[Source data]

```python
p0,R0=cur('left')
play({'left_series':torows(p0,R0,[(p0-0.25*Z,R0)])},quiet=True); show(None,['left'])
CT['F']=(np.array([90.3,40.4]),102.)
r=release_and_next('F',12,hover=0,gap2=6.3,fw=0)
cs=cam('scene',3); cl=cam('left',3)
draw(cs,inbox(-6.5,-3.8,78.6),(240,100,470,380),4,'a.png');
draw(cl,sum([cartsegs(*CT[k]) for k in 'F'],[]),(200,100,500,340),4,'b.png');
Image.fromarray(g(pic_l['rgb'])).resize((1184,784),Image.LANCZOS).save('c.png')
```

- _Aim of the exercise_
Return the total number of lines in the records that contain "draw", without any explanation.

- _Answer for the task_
2